Vorige week overleed onverwacht, alleen in een hotelkamer in Miami, het Amerikaanse fotomodel Anna Nicole Smith (1967-2007), een half jaar na de geboorte van haar dochter, een half jaar na het overlijden van haar 20-jarige zoon – en daarmee kwam een einde aan het tragische leven van een vrouw die begon als serveerster, in 1993 met dank aan de siliconenindustrie Playboy’s Playmate van het jaar werd, en een jaar later trouwde met de 89-jarige miljardair J. Howard Marshall. Die man overleed ruim een jaar later, waarna een langdurig conflict over de erfenis uitbrak tussen haar en Marshalls kinderen.

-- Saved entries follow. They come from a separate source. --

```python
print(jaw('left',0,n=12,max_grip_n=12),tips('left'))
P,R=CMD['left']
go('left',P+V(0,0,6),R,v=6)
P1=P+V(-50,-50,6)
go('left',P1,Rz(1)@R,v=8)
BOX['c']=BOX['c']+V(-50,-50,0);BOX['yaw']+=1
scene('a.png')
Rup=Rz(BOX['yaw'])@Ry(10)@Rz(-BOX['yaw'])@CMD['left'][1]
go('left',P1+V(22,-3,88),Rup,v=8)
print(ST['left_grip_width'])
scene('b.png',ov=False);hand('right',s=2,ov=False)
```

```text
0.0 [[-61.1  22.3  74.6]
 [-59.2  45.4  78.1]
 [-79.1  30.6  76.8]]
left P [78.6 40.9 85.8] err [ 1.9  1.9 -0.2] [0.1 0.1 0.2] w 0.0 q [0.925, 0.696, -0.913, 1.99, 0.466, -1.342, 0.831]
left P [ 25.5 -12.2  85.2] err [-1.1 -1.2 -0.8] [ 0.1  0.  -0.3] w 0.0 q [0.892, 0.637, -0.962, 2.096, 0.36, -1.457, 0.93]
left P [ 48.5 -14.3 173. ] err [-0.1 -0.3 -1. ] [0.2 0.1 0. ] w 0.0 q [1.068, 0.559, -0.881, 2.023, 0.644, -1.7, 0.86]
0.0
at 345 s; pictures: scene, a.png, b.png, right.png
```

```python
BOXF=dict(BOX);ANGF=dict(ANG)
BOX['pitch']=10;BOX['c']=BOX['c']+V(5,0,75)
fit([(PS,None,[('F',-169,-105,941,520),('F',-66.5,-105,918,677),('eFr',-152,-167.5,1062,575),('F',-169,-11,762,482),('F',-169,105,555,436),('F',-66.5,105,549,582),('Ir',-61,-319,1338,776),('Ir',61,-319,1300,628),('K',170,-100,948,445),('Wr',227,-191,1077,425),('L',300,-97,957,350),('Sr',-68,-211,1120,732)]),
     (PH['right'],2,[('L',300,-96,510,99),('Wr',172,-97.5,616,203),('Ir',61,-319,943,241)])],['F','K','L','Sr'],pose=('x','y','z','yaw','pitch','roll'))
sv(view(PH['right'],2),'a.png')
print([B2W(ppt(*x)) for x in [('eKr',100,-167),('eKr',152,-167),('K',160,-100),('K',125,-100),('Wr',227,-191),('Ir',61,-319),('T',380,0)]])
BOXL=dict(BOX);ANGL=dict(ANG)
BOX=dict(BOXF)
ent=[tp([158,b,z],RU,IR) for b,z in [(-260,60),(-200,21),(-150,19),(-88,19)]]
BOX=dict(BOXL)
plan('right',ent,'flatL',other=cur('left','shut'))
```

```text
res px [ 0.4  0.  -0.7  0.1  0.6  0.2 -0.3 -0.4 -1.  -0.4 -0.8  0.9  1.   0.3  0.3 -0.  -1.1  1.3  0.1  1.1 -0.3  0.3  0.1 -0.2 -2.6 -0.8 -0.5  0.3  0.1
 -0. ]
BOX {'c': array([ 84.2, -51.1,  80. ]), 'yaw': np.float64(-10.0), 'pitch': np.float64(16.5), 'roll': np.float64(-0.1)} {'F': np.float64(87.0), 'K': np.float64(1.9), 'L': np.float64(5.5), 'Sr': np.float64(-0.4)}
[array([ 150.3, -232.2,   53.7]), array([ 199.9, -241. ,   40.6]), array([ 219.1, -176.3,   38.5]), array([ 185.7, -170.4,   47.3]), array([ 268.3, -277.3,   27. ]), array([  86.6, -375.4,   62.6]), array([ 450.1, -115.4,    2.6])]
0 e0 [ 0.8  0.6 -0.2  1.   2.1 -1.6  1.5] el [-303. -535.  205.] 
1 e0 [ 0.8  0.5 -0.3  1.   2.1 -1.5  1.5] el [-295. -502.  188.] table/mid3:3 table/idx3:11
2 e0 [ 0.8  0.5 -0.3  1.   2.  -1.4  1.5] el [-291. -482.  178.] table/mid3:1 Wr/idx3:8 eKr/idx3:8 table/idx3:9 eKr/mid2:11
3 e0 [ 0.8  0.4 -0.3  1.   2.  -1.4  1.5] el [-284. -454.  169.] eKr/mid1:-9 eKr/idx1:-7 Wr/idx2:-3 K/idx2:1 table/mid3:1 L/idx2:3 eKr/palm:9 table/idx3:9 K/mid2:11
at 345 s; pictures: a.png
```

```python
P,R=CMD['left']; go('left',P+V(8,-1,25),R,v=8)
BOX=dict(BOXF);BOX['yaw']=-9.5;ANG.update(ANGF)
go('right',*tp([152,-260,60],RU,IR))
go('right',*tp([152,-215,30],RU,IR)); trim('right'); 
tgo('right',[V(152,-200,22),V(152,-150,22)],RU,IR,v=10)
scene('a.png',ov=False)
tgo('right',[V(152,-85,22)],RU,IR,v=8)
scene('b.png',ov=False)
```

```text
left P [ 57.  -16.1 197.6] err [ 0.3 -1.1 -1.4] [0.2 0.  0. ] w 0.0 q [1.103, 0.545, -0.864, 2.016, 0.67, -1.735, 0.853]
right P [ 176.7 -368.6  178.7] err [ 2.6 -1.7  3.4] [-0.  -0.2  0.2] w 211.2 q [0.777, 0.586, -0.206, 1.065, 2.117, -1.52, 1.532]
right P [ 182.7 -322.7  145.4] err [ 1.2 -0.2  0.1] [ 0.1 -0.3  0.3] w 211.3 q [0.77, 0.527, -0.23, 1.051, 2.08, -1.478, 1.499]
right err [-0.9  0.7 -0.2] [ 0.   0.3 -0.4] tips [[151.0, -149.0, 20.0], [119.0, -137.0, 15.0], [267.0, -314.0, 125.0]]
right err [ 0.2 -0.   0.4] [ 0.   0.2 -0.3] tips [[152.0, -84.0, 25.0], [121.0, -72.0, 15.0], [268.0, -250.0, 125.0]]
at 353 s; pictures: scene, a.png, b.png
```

Toen ik vorige week dit nieuws las, en aan meneer Marshall en Anna Nicole dacht, moest ik terugdenken aan een gesprek dat ik wel moest afluisteren tijdens een bustochtje dat ik lang geleden ieder dag in Oxford maakte. Ik zat op een dag op het bankje voor twee typische Oxbridge dons, die zich tegenover elkaar beklaagden over de spleen die hen met grote regelmatigheid beving. Daartegen bestond in feite slechts één remedie, zo bekenden zij tegenover elkaar: de aanblik van working class breasts. Ik denk dat meneer Marshall, als hij ook in die bus had gezeten, instemmend geknikt zou hebben.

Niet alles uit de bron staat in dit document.